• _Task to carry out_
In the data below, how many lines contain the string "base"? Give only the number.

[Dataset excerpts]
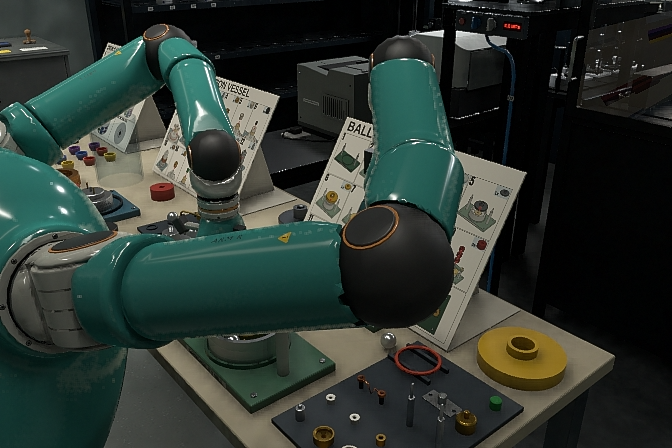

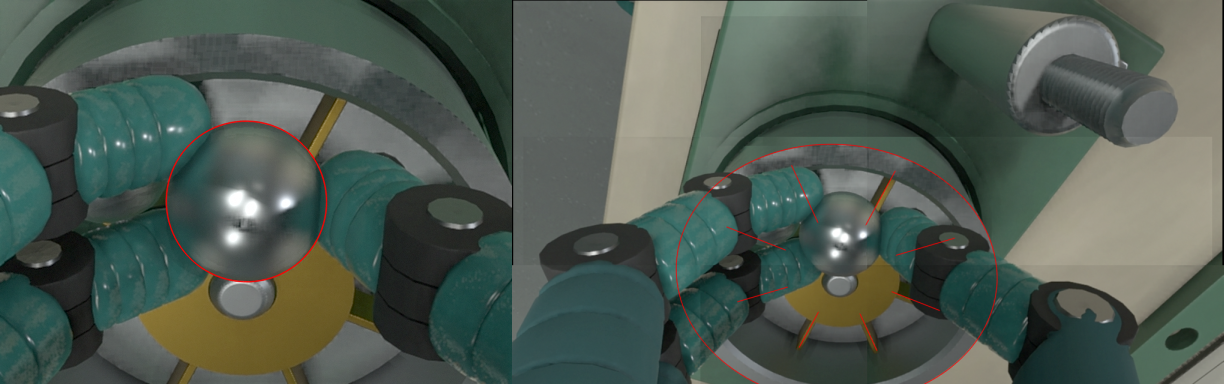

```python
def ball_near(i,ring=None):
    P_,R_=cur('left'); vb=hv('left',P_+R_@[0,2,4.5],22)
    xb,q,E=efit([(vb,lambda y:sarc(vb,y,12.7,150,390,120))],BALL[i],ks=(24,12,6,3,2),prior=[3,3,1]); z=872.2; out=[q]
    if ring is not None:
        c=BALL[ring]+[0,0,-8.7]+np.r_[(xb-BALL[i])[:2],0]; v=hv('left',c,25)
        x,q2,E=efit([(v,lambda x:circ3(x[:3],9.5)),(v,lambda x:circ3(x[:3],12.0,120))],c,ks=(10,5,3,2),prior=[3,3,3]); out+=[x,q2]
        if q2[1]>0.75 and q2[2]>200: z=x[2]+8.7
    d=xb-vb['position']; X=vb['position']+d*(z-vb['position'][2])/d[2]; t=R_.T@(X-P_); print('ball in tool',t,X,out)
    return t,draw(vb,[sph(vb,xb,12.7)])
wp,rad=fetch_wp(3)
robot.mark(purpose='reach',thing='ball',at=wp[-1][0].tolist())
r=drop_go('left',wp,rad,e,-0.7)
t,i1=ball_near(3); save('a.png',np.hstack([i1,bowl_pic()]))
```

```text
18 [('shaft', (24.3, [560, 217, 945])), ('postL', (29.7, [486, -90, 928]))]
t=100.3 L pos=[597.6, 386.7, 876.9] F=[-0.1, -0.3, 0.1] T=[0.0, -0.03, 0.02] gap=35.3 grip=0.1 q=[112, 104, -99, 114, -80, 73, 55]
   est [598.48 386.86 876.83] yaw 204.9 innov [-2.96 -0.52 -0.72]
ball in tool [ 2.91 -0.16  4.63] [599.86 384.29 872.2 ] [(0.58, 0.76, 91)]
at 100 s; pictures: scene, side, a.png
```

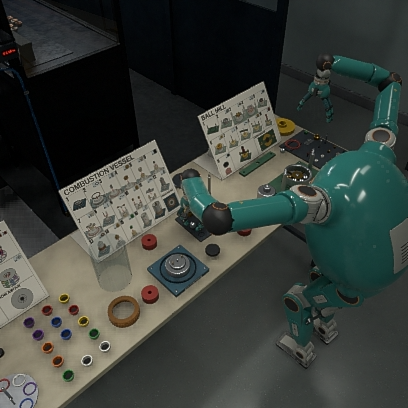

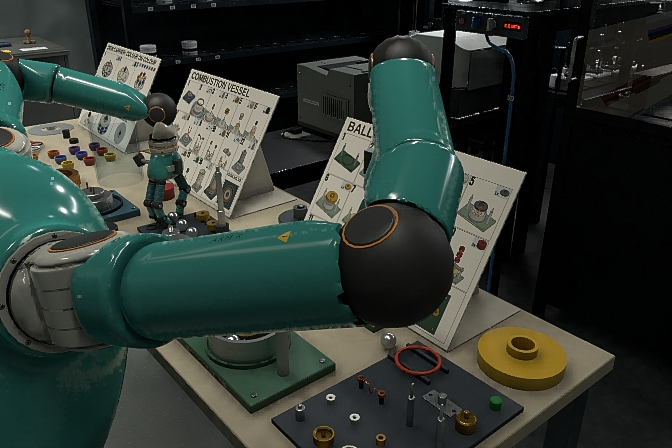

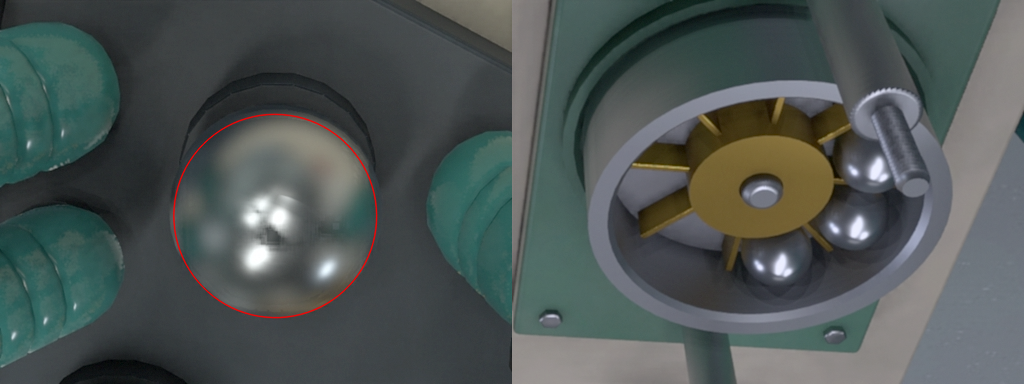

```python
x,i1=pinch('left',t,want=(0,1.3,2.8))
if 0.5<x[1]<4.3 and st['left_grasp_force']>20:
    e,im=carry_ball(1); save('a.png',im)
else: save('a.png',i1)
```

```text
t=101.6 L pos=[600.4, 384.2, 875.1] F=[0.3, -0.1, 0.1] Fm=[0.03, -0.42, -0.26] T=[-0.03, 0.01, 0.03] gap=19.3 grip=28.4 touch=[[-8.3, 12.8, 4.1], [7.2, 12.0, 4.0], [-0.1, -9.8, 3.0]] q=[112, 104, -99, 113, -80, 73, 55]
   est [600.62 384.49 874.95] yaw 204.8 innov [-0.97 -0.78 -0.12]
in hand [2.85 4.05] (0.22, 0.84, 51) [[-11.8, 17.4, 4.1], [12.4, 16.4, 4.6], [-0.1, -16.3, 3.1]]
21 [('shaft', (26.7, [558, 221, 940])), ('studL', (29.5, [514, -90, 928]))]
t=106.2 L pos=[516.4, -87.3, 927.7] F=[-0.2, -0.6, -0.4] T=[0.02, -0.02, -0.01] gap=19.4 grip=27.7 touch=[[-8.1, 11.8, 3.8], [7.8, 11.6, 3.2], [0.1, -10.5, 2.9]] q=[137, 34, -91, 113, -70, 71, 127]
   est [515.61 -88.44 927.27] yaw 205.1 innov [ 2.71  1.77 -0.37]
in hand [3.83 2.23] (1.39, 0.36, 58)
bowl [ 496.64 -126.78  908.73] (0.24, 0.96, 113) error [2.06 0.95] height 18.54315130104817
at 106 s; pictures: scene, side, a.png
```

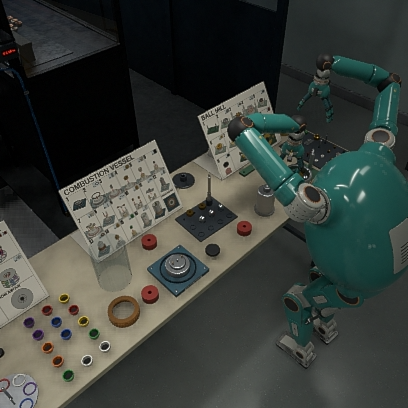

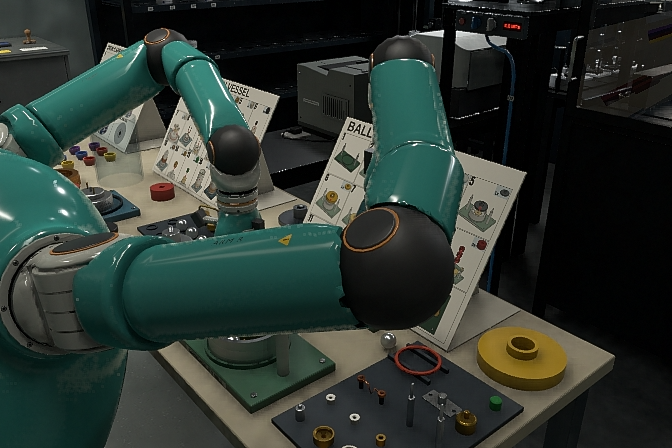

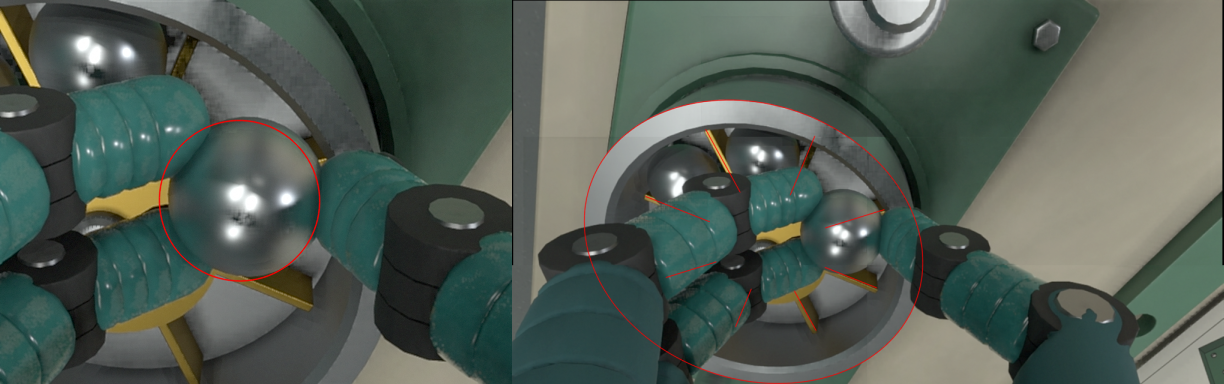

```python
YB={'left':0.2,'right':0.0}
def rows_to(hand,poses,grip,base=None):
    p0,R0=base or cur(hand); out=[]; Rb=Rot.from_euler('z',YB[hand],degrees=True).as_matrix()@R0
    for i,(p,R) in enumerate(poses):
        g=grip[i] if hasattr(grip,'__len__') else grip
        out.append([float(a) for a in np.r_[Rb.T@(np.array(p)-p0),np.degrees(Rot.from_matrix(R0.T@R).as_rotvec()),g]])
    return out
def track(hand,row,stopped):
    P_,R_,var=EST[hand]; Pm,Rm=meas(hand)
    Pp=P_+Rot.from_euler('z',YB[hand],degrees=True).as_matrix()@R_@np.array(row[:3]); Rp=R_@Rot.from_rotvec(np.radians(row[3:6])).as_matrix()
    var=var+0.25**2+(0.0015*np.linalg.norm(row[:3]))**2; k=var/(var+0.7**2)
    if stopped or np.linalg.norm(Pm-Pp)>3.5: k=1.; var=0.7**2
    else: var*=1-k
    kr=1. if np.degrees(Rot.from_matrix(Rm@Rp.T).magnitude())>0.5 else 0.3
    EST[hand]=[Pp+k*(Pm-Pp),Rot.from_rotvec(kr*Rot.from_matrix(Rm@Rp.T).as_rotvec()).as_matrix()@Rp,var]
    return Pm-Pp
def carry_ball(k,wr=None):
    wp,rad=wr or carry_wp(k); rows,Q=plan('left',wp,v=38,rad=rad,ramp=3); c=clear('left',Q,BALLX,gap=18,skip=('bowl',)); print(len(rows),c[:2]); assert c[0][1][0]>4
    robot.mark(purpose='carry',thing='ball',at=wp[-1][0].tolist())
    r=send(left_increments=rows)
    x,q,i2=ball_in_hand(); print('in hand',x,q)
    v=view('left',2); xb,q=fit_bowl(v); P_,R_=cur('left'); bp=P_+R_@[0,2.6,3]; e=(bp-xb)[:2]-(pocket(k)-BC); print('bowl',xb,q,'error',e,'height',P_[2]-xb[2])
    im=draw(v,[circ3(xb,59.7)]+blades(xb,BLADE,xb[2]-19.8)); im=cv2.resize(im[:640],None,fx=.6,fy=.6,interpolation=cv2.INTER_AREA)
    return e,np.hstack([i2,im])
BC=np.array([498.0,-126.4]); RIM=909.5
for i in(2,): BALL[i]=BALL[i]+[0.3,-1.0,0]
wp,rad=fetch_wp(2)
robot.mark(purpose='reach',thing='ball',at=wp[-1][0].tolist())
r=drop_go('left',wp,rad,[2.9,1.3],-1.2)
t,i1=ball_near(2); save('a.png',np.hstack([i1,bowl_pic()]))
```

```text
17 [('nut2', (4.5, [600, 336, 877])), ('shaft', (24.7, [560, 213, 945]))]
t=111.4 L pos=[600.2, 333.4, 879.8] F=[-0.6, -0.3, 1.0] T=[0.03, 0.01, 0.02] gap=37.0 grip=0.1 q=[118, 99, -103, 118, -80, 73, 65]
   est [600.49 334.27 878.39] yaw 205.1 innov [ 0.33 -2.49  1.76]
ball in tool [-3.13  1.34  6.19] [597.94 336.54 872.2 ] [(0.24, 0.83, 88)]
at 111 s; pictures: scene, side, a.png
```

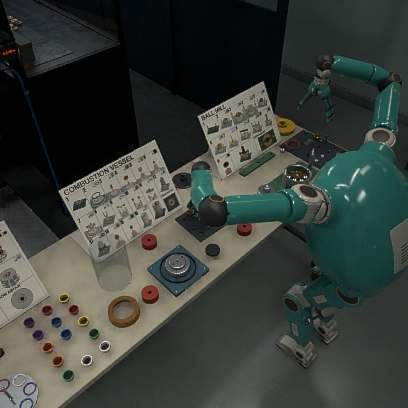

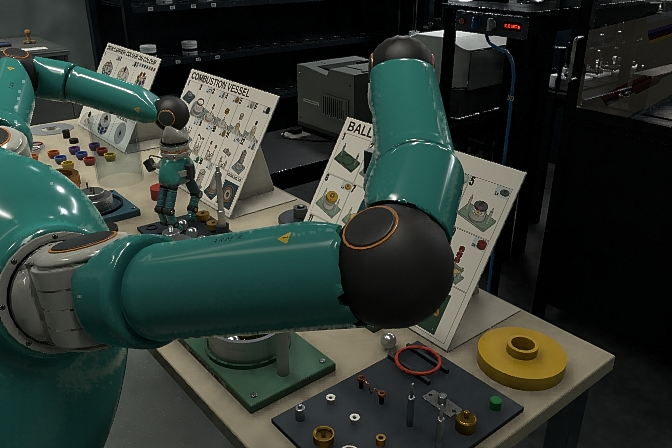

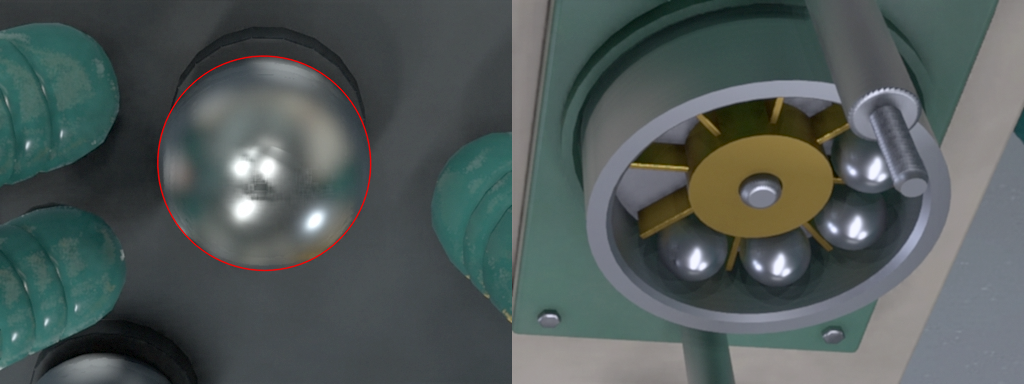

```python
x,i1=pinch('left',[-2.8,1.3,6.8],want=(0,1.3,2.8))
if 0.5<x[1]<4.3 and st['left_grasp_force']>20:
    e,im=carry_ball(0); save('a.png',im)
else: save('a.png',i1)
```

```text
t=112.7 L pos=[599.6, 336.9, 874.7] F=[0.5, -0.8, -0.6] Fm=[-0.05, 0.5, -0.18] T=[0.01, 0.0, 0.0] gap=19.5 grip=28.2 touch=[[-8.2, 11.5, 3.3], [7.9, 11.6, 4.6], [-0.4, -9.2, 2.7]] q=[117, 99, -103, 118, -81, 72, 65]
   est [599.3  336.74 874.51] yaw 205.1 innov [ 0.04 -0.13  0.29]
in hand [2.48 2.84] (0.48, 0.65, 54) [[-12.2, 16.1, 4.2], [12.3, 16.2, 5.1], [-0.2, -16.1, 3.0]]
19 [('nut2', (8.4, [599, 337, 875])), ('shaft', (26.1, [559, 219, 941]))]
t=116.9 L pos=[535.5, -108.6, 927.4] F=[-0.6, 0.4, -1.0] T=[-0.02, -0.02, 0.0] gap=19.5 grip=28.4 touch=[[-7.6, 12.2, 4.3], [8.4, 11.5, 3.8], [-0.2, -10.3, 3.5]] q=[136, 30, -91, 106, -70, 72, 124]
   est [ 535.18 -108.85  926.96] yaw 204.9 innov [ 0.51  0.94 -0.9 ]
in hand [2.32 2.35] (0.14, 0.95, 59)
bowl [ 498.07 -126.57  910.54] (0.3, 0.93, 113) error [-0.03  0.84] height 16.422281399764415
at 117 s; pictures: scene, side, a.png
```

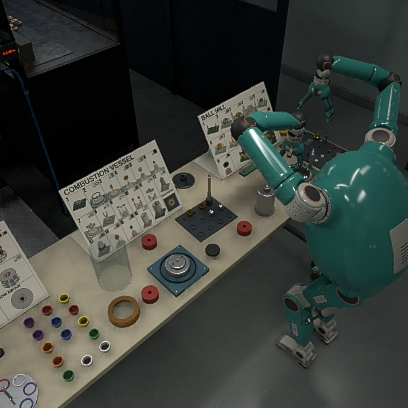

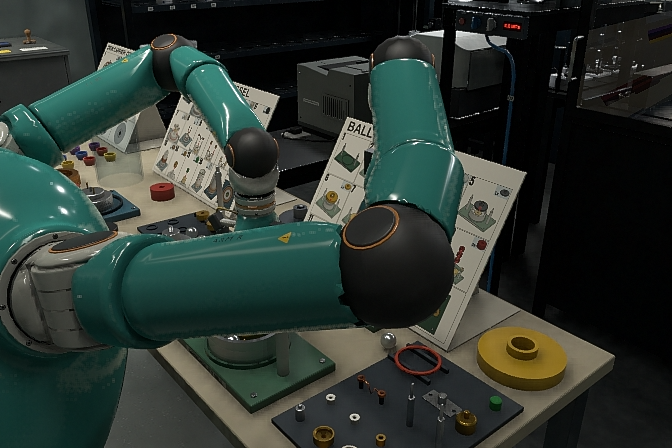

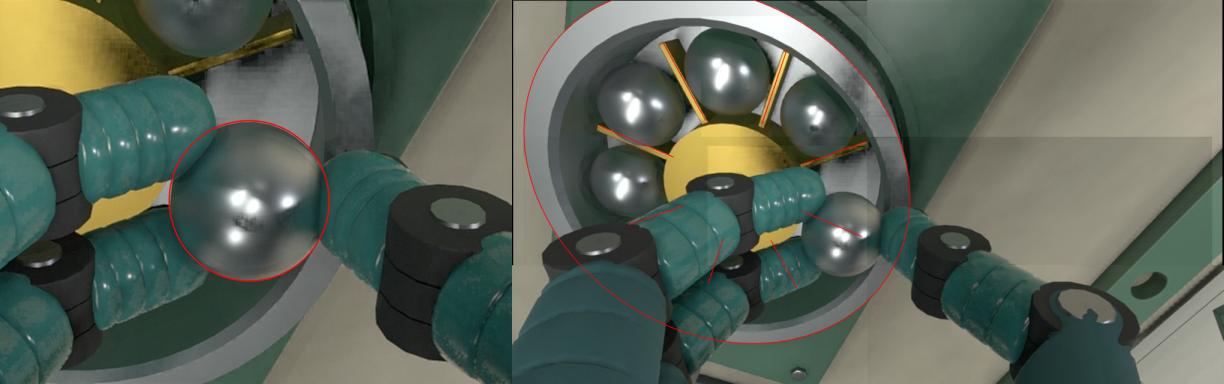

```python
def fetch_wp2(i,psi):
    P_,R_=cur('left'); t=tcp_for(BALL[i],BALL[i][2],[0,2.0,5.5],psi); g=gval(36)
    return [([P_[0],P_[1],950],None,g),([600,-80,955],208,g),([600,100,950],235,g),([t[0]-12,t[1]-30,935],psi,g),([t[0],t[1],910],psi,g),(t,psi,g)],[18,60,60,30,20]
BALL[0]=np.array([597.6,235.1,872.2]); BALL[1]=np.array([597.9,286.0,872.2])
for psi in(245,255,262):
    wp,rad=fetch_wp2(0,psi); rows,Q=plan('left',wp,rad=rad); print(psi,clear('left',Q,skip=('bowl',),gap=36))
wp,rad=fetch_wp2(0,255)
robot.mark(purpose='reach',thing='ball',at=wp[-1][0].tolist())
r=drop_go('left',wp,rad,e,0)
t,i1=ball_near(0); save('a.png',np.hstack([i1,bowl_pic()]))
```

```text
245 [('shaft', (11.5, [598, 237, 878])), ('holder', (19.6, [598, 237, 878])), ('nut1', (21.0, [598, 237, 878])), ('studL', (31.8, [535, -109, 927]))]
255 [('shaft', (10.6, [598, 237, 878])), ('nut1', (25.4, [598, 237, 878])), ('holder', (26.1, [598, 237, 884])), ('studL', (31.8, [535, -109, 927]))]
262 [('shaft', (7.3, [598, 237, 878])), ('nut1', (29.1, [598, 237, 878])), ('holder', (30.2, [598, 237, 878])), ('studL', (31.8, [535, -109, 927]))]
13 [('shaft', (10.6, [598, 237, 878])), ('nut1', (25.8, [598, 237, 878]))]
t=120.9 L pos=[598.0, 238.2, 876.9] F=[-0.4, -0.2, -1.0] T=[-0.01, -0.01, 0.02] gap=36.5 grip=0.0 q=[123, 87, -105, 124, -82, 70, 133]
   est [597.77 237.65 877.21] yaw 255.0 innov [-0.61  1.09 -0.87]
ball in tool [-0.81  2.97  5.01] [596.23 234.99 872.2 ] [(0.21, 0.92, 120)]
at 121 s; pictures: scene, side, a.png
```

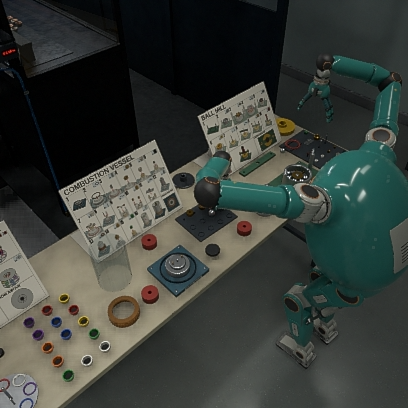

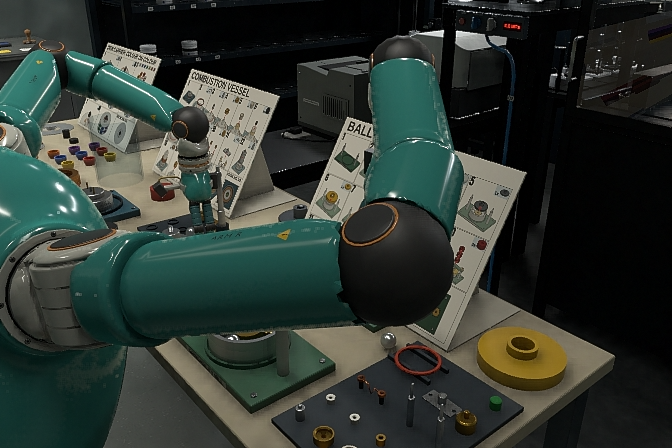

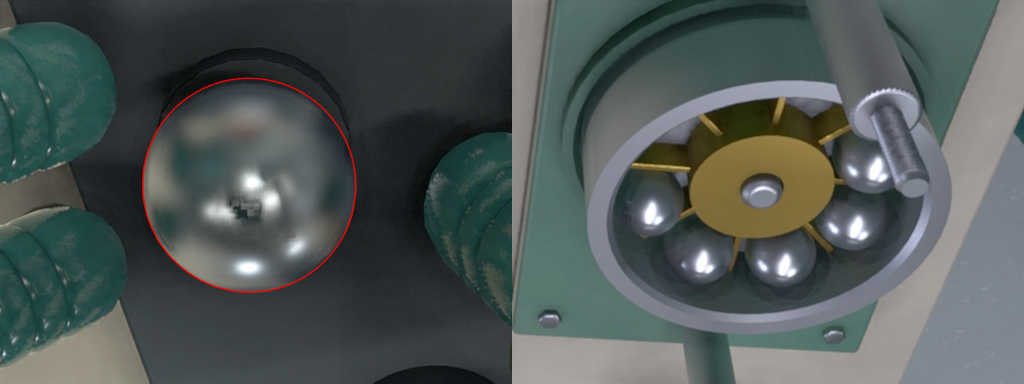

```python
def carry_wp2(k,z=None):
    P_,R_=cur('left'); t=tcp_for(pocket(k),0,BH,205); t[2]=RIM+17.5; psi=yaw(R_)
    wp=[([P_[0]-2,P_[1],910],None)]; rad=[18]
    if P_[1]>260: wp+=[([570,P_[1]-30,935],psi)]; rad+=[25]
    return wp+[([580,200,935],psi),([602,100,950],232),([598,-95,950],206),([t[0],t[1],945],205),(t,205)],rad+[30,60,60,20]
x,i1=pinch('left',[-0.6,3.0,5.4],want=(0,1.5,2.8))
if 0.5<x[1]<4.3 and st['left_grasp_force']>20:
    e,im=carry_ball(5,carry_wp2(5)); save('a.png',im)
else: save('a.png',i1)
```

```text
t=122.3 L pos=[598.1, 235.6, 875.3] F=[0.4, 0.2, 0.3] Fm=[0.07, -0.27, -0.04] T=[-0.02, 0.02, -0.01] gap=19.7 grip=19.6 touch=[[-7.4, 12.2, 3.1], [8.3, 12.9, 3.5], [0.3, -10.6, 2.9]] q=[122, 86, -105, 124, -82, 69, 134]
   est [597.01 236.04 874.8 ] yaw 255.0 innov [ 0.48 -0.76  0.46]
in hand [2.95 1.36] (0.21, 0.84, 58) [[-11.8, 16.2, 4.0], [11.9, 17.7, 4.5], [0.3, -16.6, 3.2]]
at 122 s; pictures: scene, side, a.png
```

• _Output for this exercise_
2